It is only by means of good and respectfull discussion that knowledge and insight will evolve. This post should be regarded as such. Furthermore, it is from a good friend from whom I understood that Rick meant to be controversial with these papers.....
This post is a first reaction to the first article in a series of three which were written by a highly respectfull thoughtleader in the field and publisher on the B-Eye-Network; Rick van der Lans. The papers are titled 'The Flaws of the Classic Data Warehouse Architecture'.
This blog post is a reaction to the first part. It deals with the flaws of the classic data warehouse architecture (CDWA) according to Rick. If you wanna know what exactly constitutes a CDWA - I would suggest to read this first part.
Rick signals five flaws which will lead in article two and three to a new architecture. This post is addressing the first flaw. In upcoming postings on this blog I will also adress the other four and I will also respond to the solution he is proposing.
Flaw 1 according to Rick
The CDWA does not support the concept of Operational Business Intelligence. This conclusion is drawn from the fact that the CDWA can not include 100% up-to-date information. Rick concludes that we have to remove storage layers and minimize the copy steps.
My reaction to flaw 1
A metaphor; I am driving my car and suddenly I say 'damn; I wanna fly'. Looking at my car, I can not seem to find the 'fly' button and I therefore conclude that my car is flawed.

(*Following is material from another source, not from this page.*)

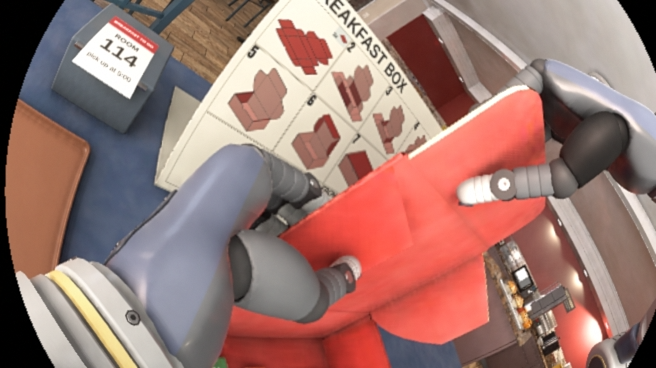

Although a bit of a corny metaphor it reflects the core of my criticism. Aparently there is a new requirement called Operational Business Intelligence* that can not be served by the existing architecture. Is the existing architecture then flawed? I do not think so. Does the existing architecture fit the needs of the organisation? I do not think so. So flaw 1 in my opinion is not a flaw, it might simply be not a good fit between requirement and architecture.
Let's take this corny metaphor one step further. Suppose there is a genuine need for me to fly (e.g 100% up-to-date information for decision-like processes*). Is it then considered common sense to build wings on my car and put in a jet engine? I wouldn't ......I would just buy a plane ticket and get to an airfield or maybe I would use a substitute to achieve my objectives....the train.
To conclude; requirements are evolving and architecture needs to follow. The data warehouse architecture depicted as a hub-spoke model is still valid for it's intented use (although the design is evolving). New requirements can lead to new choices in architecture (and subsequently in design).
Although I do not agree on the flaw issue, I do agree that new requirements can require new architecture which - in the end - is exactly what Rick is proposing (although I do not agree completely on this new architecture - but lets keep that in mind for a next posting).
* as you can see I am eluding the tedious discussion regarding the term Operational Business Intelligence. I am also eluding the so-called 'fact' that organizations all need 100% up-to-date information for decision like processes.